Kota Sabang tetap begitu saja, sehingga pernah saya beranggapan ada pihak (impossible hand) yang ingin kawasan Sabang terlelap dari tidur dan bangga dengan sebutan kawasan strategis Nasional, kawasan perbatasan Negara, kawasan strategis pariwisata Nasional, dan embel-embel lainnya yang diberikan. Tetapi itulah kenyataannya dan yakinlah Bapak Menteri bahwa ketahanan ekonomi rakyat merupakan basis utama pertahanan negara.

Kami merasa iri dengan negara tetangga Malaysia, Singapura dan Thailand yang sudah sangat maju dan setiap hari kami hanya melihat dan menyaksikan dengan tatapan mata kosong kapal-kapal besar lalu lalang didepan Pelabuhan Sabang, mereka tidak mau singgah dan transit karena keterbatasan infrastruktur dan keterbatasan logistik maupun BBM lainnya.

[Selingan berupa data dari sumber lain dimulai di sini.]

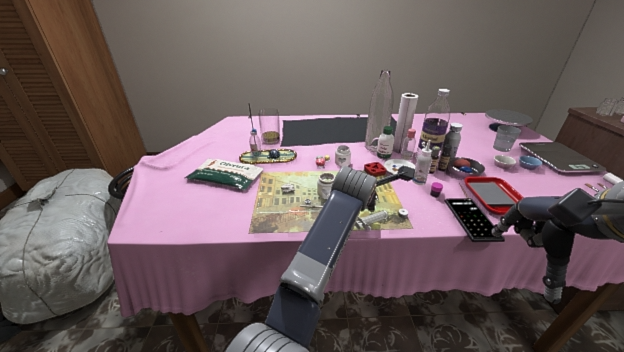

Padahal, secara kalkulasi sederhana kami transportasi laut merupakan sarana transportasi termurah dan menguasai hampir 80% perdagangan dunia. Itulah sebabnya pada zaman dulu Selat Malaka menjadi rebutan berbagai bangsa di dunia, seperti bangsa Portugis yang ingin menguasai perdagangan di Selat Malaka dan berhasil diusir oleh Kerajaan Aceh pada waktu itu dan bahkan Kerajaan Aceh mampu memperluas pengaruhnya hingga ke Pahang dan Negeri Melaka.

Bapak Menteri yth, sepertinya tepat sekali momentum mengembalikan kekuatan poros ekonomi maritim yang berbasis pada sumber daya kelautan dan perikanan, pelayaran, perkapalan dan lain-lain yang berbasis pada ilmu dan teknologi untuk mengembalikan kekuatan dan kejayaan ekonomi Indonesia sebagaimana disampaikan Presiden Jokowi.

Oleh karena itu, kami mengharapkan kiranya Bapak Menteri dapat melakukan terobosan baru melepas kebuntuan yang kami hadapi, dengan harapan dan cita-cita agar kawasan Sabang benar-benar menjadi etalase Indonesia dan pusat pertumbuhan ekonomi dapat diwujudkan. Amin.

Fauzi Umar
Pegawai BPKS Sabang. Email: [email protected]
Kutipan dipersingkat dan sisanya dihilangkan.